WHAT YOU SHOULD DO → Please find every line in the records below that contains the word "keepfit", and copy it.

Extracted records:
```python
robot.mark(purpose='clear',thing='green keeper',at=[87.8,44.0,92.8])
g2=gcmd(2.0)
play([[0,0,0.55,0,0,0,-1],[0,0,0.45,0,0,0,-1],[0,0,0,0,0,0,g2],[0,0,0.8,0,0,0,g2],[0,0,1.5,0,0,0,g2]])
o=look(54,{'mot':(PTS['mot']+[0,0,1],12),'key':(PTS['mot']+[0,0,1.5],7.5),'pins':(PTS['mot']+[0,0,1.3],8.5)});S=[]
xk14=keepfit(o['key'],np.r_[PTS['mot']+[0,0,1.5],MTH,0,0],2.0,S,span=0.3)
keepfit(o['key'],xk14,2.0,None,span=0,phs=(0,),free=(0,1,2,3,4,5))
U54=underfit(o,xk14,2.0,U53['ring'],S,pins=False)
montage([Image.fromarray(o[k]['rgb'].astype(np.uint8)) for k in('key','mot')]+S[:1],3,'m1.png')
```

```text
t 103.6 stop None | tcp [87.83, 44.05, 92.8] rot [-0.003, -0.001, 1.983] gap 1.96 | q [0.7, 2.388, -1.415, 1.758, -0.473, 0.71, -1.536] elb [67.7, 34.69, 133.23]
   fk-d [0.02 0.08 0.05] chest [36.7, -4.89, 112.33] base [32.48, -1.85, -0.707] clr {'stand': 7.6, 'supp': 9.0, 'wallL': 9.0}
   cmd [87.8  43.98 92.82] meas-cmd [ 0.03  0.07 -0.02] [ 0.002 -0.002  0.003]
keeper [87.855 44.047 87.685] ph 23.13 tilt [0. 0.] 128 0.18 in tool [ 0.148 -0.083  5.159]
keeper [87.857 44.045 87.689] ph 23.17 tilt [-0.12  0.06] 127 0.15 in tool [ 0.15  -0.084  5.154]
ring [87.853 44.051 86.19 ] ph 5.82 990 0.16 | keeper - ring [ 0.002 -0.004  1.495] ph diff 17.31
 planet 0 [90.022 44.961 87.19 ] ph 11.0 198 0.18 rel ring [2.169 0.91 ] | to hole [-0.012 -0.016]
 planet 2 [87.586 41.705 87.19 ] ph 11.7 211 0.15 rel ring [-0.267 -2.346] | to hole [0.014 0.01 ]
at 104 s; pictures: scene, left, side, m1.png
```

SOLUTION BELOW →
xk14=keepfit(o['key'],np.r_[PTS['mot']+[0,0,1.5],MTH,0,0],2.0,S,span=0.3)
keepfit(o['key'],xk14,2.0,None,span=0,phs=(0,),free=(0,1,2,3,4,5))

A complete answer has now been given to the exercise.